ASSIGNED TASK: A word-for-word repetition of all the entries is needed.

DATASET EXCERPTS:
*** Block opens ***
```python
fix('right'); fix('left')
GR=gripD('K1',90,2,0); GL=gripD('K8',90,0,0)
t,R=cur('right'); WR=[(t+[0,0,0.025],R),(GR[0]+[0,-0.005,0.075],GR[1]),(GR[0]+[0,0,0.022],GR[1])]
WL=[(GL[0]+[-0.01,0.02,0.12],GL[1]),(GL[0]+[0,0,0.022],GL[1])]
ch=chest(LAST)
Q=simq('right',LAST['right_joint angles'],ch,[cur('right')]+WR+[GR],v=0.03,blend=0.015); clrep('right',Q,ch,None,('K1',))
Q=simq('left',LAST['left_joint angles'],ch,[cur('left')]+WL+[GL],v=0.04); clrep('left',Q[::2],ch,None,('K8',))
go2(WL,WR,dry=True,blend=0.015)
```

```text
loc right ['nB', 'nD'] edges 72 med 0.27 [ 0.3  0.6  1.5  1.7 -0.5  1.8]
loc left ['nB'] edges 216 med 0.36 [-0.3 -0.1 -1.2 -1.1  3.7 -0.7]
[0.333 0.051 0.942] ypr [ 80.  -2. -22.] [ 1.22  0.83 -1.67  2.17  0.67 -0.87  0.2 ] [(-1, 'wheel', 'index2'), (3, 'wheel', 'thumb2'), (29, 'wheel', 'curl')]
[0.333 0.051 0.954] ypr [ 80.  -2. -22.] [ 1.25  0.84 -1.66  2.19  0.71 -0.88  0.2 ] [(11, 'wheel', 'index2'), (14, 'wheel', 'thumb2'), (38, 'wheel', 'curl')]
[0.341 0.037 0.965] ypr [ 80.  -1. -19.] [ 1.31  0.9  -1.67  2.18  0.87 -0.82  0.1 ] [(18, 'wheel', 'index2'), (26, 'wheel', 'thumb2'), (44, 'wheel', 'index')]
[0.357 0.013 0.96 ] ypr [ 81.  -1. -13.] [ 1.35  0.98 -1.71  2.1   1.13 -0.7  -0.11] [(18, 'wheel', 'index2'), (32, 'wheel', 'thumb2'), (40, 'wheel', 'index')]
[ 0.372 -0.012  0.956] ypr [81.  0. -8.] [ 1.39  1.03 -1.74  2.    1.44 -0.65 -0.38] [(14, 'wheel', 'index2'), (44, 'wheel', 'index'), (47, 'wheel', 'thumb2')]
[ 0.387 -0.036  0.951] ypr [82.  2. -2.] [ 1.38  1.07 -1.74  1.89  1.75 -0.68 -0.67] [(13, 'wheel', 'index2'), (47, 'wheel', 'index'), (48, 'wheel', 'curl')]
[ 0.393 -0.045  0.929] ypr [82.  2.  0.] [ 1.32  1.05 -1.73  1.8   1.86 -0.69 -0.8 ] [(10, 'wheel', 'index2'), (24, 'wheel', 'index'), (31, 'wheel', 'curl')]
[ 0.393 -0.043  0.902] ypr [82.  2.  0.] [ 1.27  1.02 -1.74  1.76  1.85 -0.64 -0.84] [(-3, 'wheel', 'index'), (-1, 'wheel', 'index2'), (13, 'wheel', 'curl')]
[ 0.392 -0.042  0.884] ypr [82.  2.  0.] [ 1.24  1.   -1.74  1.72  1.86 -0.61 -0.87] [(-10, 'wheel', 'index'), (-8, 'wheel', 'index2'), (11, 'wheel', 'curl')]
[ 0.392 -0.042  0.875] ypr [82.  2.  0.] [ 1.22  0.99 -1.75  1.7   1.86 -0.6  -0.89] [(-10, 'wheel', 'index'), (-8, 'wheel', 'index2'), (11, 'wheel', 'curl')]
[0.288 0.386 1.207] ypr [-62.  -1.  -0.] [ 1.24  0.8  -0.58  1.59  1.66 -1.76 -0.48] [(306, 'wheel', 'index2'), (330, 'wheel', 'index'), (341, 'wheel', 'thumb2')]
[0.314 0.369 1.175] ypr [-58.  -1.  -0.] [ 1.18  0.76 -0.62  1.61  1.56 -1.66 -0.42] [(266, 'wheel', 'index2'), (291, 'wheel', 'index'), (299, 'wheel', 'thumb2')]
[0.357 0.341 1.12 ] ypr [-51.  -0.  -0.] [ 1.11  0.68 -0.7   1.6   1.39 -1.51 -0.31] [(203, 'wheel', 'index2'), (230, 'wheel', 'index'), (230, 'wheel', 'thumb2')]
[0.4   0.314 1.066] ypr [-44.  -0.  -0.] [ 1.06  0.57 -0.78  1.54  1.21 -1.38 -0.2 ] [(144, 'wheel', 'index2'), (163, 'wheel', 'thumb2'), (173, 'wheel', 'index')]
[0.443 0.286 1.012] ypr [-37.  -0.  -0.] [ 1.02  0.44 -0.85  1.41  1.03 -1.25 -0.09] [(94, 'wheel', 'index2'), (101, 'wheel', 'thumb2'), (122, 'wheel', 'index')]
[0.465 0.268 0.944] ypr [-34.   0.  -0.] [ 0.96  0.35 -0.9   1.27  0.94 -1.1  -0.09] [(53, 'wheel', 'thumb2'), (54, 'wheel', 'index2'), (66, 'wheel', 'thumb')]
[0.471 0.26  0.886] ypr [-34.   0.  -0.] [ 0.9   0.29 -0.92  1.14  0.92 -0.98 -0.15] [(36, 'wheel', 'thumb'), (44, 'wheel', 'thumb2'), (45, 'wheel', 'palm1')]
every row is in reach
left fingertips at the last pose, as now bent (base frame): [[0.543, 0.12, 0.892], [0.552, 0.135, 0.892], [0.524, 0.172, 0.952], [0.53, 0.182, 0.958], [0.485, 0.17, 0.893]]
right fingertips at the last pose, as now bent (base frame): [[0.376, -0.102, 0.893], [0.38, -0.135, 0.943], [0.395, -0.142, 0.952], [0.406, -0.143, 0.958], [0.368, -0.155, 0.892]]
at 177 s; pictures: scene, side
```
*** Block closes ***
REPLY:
```python
fix('right'); fix('left')
GR=gripD('K1',90,2,0); GL=gripD('K8',90,0,0)
t,R=cur('right'); WR=[(t+[0,0,0.025],R),(GR[0]+[0,-0.005,0.075],GR[1]),(GR[0]+[0,0,0.022],GR[1])]
WL=[(GL[0]+[-0.01,0.02,0.12],GL[1]),(GL[0]+[0,0,0.022],GL[1])]
ch=chest(LAST)
Q=simq('right',LAST['right_joint angles'],ch,[cur('right')]+WR+[GR],v=0.03,blend=0.015); clrep('right',Q,ch,None,('K1',))
Q=simq('left',LAST['left_joint angles'],ch,[cur('left')]+WL+[GL],v=0.04); clrep('left',Q[::2],ch,None,('K8',))
go2(WL,WR,dry=True,blend=0.015)
```

```text
loc right ['nB', 'nD'] edges 72 med 0.27 [ 0.3  0.6  1.5  1.7 -0.5  1.8]
loc left ['nB'] edges 216 med 0.36 [-0.3 -0.1 -1.2 -1.1  3.7 -0.7]
[0.333 0.051 0.942] ypr [ 80.  -2. -22.] [ 1.22  0.83 -1.67  2.17  0.67 -0.87  0.2 ] [(-1, 'wheel', 'index2'), (3, 'wheel', 'thumb2'), (29, 'wheel', 'curl')]
[0.333 0.051 0.954] ypr [ 80.  -2. -22.] [ 1.25  0.84 -1.66  2.19  0.71 -0.88  0.2 ] [(11, 'wheel', 'index2'), (14, 'wheel', 'thumb2'), (38, 'wheel', 'curl')]
[0.341 0.037 0.965] ypr [ 80.  -1. -19.] [ 1.31  0.9  -1.67  2.18  0.87 -0.82  0.1 ] [(18, 'wheel', 'index2'), (26, 'wheel', 'thumb2'), (44, 'wheel', 'index')]
[0.357 0.013 0.96 ] ypr [ 81.  -1. -13.] [ 1.35  0.98 -1.71  2.1   1.13 -0.7  -0.11] [(18, 'wheel', 'index2'), (32, 'wheel', 'thumb2'), (40, 'wheel', 'index')]
[ 0.372 -0.012  0.956] ypr [81.  0. -8.] [ 1.39  1.03 -1.74  2.    1.44 -0.65 -0.38] [(14, 'wheel', 'index2'), (44, 'wheel', 'index'), (47, 'wheel', 'thumb2')]
[ 0.387 -0.036  0.951] ypr [82.  2. -2.] [ 1.38  1.07 -1.74  1.89  1.75 -0.68 -0.67] [(13, 'wheel', 'index2'), (47, 'wheel', 'index'), (48, 'wheel', 'curl')]
[ 0.393 -0.045  0.929] ypr [82.  2.  0.] [ 1.32  1.05 -1.73  1.8   1.86 -0.69 -0.8 ] [(10, 'wheel', 'index2'), (24, 'wheel', 'index'), (31, 'wheel', 'curl')]
[ 0.393 -0.043  0.902] ypr [82.  2.  0.] [ 1.27  1.02 -1.74  1.76  1.85 -0.64 -0.84] [(-3, 'wheel', 'index'), (-1, 'wheel', 'index2'), (13, 'wheel', 'curl')]
[ 0.392 -0.042  0.884] ypr [82.  2.  0.] [ 1.24  1.   -1.74  1.72  1.86 -0.61 -0.87] [(-10, 'wheel', 'index'), (-8, 'wheel', 'index2'), (11, 'wheel', 'curl')]
[ 0.392 -0.042  0.875] ypr [82.  2.  0.] [ 1.22  0.99 -1.75  1.7   1.86 -0.6  -0.89] [(-10, 'wheel', 'index'), (-8, 'wheel', 'index2'), (11, 'wheel', 'curl')]
[0.288 0.386 1.207] ypr [-62.  -1.  -0.] [ 1.24  0.8  -0.58  1.59  1.66 -1.76 -0.48] [(306, 'wheel', 'index2'), (330, 'wheel', 'index'), (341, 'wheel', 'thumb2')]
[0.314 0.369 1.175] ypr [-58.  -1.  -0.] [ 1.18  0.76 -0.62  1.61  1.56 -1.66 -0.42] [(266, 'wheel', 'index2'), (291, 'wheel', 'index'), (299, 'wheel', 'thumb2')]
[0.357 0.341 1.12 ] ypr [-51.  -0.  -0.] [ 1.11  0.68 -0.7   1.6   1.39 -1.51 -0.31] [(203, 'wheel', 'index2'), (230, 'wheel', 'index'), (230, 'wheel', 'thumb2')]
[0.4   0.314 1.066] ypr [-44.  -0.  -0.] [ 1.06  0.57 -0.78  1.54  1.21 -1.38 -0.2 ] [(144, 'wheel', 'index2'), (163, 'wheel', 'thumb2'), (173, 'wheel', 'index')]
[0.443 0.286 1.012] ypr [-37.  -0.  -0.] [ 1.02  0.44 -0.85  1.41  1.03 -1.25 -0.09] [(94, 'wheel', 'index2'), (101, 'wheel', 'thumb2'), (122, 'wheel', 'index')]
[0.465 0.268 0.944] ypr [-34.   0.  -0.] [ 0.96  0.35 -0.9   1.27  0.94 -1.1  -0.09] [(53, 'wheel', 'thumb2'), (54, 'wheel', 'index2'), (66, 'wheel', 'thumb')]
[0.471 0.26  0.886] ypr [-34.   0.  -0.] [ 0.9   0.29 -0.92  1.14  0.92 -0.98 -0.15] [(36, 'wheel', 'thumb'), (44, 'wheel', 'thumb2'), (45, 'wheel', 'palm1')]
every row is in reach
left fingertips at the last pose, as now bent (base frame): [[0.543, 0.12, 0.892], [0.552, 0.135, 0.892], [0.524, 0.172, 0.952], [0.53, 0.182, 0.958], [0.485, 0.17, 0.893]]
right fingertips at the last pose, as now bent (base frame): [[0.376, -0.102, 0.893], [0.38, -0.135, 0.943], [0.395, -0.142, 0.952], [0.406, -0.143, 0.958], [0.368, -0.155, 0.892]]
at 177 s; pictures: scene, side
```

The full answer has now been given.